Breves reflexões “finais”, naturalmente, ligadas a estes exemplos de referência, mas expressivamente generalizadas à promoção habitacional e urbana desenvolvida no âmbito da FENACHE e no que se refere à importância de uma habitação cooperativa bem regulada e estruturada

Os exemplos  apontados estão ligados à atividade direta do Guilherme Vilaverde e da Cooperativa As sete Bicas, isoladamente e associada a outras entidades cooperativas, mas tudo têm a ver com muitos outros casos de promoção residencial das muitas Cooperativas da FENACHE, cooperativas estas que provaram ser possível fazer “Habitação de Interesse Social” em Portugal em grande quantidade e com excelente e sempre inovadora qualidade arquitetónica residencial, bem harmonizada com uma gestão eficaz e participada, num trabalho muito sério e consistente ao longo de mais de 50 anos; e um trabalho realizado sempre em várias e renovadas frentes, do desenho arquitetónico, à criação de vizinhanças bem equipadas, à satisfação dos moradores e a uma gestão urbana inovadora.

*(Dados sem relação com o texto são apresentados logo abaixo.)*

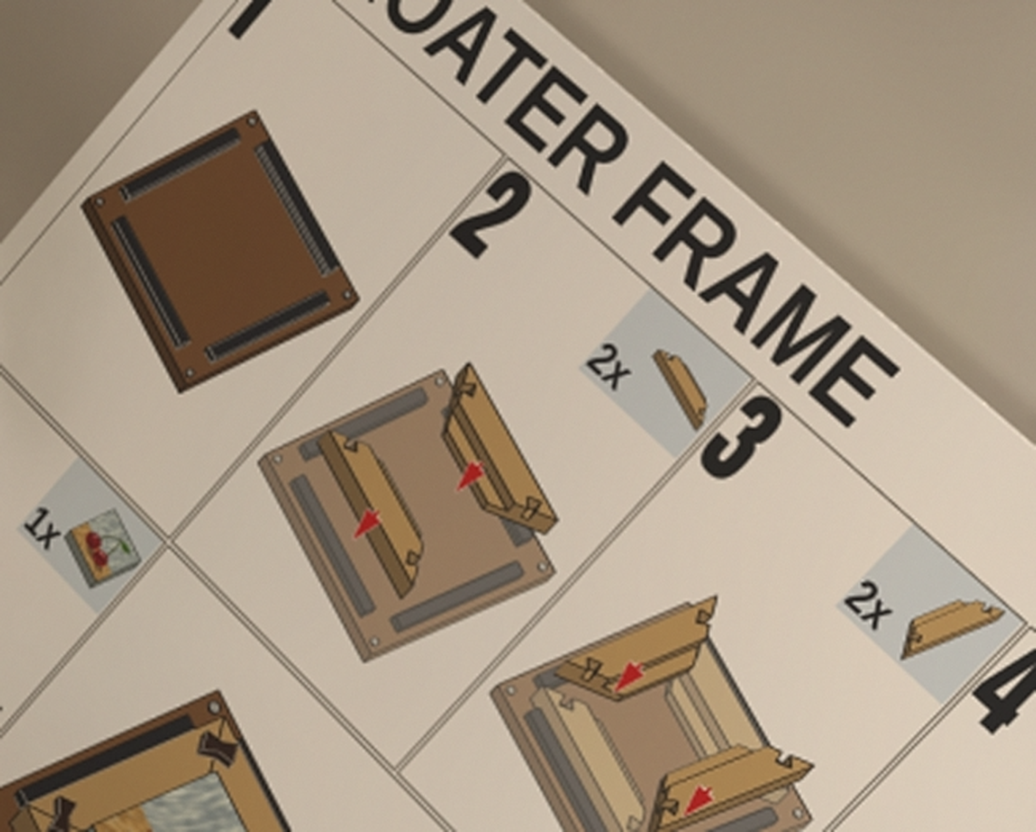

Importa salientar que as cooperativas da FENACHE partilharam uma visão: um inconformismo social e habitacional aliado ao objetivo de criar espaços para todos, mas com a qualidade que qualquer um de nós deseja e exige para si próprio. A grande diferença da promoção cooperativa reside exatamente nisso: não se trata de fazer  habitação para os "outros", mas sim de construir espaços onde qualquer pessoa quer viver; numa abordagem que também se carateriza pela participação ativa em todo o processo, desde o projeto até à gestão, garantindo-se, suplementarmente, a tão importante diversidade residencial e a tão difícil mas vital integração sociocultural em cada vizinhança.

E atente-se a que tudo isto foi devidamente estruturado. Acompanhado e apoiado pelas estruturas e pelos líderes da Federação Nacional de Cooperativas de Habitação Económica (FENACHE), num trabalho vital de harmonização da grande diversidade de realidades cooperativas existentes com as exigências sociais, normativas e de gestão ligadas à complexa promoção de uma habitação de interesse social com qualidade; num processo que provavelmente explica uma boa parte do êxito que teve esta promoção e que também se liga à excelente parceria que então marcou a atividade conjunta da FENACHE e do INH/IHRU.

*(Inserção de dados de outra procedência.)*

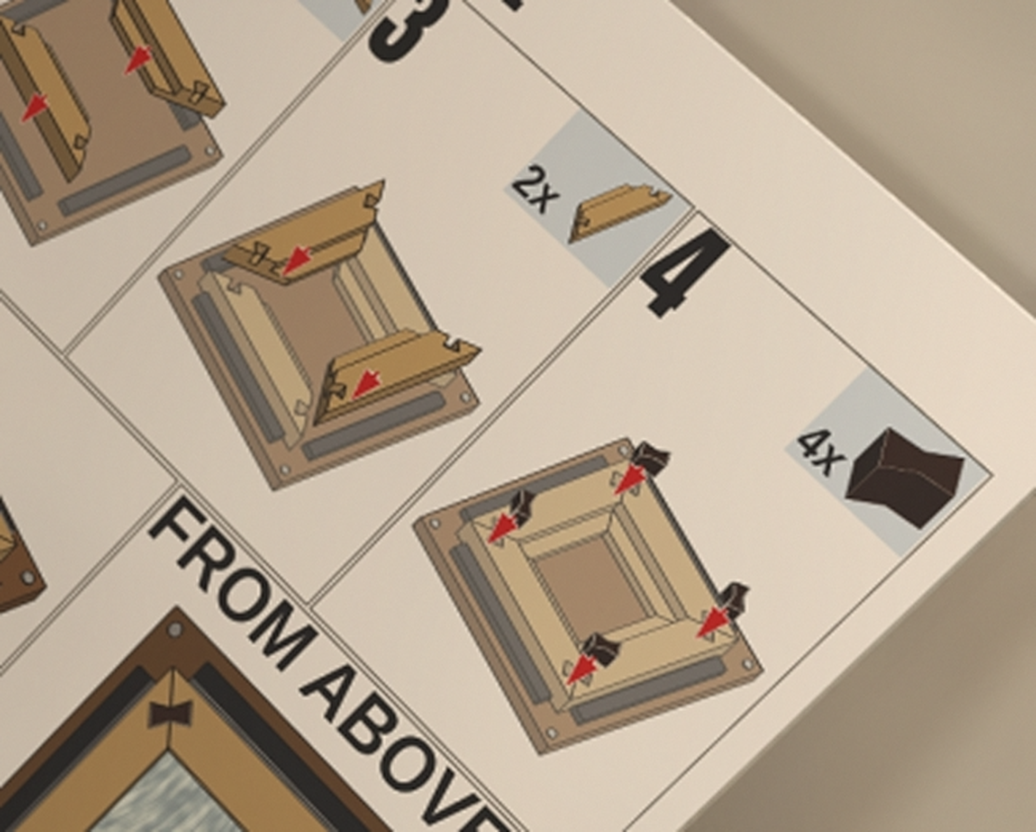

E neste trabalho conjunto FENACHE-INH/IHRU que foi realmente fundamental para o êxito de uma parte muito significativa da muita habitação de interesse social que se fez após o 25 de Abril, importa sempre registar e sublinhar, entre outras vitais contribuições e para além da essencial atividade do Guilherme Vilaverde, a ação fundamental de alguns amigos saudosos e bem presentes nas primeiras imagens desta edição, com natural destaque para aquela que foi a incontornável ação de grande dinamismo e inovação do então Vice-Presidente da FENACHE, o Dr. José Barreiros Mateus, e também para a ação inovadora de Carlos Coradinho com o Arq. Justino Morais (este ausente das referidas fotografias) no velho Bairro de Caselas, e para a sempre presente e eficaz ação do Eng.º Defensor de Castro (no INH do Porto) e do Eng.º Hermano Vicente (no INH de Lisboa e este também ausente das referidas fotografias e ainda bem presente na atividade do GHabitar).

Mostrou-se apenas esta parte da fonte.